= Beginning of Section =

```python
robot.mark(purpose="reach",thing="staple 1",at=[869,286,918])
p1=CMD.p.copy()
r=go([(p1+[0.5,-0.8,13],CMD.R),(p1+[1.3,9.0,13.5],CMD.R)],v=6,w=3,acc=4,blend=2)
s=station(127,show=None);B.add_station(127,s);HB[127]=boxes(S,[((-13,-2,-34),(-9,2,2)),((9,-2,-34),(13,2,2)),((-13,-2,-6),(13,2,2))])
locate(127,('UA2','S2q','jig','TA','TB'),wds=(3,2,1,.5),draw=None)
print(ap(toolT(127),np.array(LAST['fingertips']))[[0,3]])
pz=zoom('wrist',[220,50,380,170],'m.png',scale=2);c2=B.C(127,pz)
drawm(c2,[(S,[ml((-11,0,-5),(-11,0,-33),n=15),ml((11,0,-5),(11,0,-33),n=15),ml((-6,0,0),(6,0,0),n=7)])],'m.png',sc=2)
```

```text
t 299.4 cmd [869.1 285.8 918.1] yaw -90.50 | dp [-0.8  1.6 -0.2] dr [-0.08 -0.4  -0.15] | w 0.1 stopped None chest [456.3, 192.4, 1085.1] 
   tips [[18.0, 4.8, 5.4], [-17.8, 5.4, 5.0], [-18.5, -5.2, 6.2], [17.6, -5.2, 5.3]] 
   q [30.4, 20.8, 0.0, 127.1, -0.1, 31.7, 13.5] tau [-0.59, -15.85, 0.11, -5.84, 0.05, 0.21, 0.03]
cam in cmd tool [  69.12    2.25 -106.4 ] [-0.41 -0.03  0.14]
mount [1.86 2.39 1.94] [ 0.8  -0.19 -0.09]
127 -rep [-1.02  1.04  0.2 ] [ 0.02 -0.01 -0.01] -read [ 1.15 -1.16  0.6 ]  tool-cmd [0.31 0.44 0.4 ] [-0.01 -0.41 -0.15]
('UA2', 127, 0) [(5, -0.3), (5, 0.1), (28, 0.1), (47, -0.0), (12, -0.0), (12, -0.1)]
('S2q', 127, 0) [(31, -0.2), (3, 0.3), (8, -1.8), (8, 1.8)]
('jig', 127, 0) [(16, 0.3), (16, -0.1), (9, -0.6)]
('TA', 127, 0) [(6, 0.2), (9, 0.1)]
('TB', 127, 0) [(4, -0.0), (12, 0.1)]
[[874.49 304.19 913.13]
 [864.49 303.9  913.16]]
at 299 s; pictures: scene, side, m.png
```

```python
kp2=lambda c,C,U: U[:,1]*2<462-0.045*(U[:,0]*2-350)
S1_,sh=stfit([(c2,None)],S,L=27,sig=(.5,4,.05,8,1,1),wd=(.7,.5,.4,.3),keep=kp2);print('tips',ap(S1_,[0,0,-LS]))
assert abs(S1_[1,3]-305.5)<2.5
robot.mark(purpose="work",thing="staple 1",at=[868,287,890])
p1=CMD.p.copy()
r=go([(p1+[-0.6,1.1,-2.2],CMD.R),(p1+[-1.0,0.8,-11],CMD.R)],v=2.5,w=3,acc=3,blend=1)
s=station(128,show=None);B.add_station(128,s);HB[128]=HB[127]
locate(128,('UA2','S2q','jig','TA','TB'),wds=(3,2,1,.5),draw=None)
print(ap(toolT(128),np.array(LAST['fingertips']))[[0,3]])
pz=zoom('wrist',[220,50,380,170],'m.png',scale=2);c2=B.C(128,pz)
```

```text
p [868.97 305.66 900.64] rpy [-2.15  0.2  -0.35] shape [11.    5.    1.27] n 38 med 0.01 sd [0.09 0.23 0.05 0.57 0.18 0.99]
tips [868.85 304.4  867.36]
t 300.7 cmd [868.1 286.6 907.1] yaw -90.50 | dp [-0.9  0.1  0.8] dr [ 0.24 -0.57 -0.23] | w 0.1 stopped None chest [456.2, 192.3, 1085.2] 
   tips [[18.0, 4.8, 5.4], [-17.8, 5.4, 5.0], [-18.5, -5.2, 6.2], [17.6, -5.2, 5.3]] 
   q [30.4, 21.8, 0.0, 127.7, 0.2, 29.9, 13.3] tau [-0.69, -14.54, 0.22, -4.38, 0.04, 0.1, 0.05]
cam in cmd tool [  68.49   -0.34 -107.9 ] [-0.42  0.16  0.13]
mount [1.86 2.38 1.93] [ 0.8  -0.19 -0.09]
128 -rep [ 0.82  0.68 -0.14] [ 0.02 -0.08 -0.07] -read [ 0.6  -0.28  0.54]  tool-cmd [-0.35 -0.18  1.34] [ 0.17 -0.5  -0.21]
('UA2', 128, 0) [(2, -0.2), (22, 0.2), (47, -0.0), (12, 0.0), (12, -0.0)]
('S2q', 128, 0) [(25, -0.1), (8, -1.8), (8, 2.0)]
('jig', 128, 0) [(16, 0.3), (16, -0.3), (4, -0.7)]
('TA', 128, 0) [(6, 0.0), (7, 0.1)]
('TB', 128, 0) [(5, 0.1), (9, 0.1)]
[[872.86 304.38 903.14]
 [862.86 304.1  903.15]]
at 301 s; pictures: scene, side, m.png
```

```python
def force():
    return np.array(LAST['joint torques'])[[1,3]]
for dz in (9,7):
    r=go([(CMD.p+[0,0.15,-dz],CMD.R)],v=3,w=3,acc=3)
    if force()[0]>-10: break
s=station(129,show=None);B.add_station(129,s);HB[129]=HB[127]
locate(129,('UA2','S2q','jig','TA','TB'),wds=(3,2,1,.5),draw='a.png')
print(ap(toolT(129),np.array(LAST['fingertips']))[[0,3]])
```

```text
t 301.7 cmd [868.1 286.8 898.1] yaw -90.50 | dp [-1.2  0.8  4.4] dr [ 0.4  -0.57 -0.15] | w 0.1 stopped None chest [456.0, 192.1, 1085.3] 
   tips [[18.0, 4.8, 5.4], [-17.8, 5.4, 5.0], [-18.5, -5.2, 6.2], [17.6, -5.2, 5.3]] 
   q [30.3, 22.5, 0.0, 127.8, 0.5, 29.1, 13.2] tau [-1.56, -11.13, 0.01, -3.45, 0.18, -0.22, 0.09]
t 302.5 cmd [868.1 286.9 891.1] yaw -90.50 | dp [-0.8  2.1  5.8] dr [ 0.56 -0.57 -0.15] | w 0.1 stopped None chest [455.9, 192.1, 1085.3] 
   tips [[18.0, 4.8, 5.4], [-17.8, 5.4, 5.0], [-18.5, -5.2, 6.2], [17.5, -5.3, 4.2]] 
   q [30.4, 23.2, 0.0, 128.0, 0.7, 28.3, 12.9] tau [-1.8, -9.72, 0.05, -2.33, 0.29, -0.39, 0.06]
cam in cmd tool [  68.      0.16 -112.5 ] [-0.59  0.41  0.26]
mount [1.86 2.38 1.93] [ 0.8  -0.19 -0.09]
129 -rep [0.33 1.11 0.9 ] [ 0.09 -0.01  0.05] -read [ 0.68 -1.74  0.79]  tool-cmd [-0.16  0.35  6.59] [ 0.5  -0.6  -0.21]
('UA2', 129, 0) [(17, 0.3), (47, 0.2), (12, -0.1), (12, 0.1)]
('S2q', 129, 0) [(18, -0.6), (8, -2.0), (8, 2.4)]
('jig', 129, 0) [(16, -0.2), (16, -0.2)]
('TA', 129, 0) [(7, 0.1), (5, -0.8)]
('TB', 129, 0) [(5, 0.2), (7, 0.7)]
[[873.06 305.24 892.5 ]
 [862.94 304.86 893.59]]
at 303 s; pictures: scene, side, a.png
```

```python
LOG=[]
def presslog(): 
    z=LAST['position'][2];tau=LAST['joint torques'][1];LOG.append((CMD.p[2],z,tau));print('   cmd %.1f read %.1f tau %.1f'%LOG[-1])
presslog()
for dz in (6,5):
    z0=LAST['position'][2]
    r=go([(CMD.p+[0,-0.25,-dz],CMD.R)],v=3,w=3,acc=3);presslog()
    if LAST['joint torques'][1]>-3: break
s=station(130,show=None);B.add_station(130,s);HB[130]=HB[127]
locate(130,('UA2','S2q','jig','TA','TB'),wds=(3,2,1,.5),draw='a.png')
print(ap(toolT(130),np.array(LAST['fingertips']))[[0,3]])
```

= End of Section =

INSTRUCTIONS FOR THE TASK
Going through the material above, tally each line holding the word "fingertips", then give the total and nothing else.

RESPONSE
4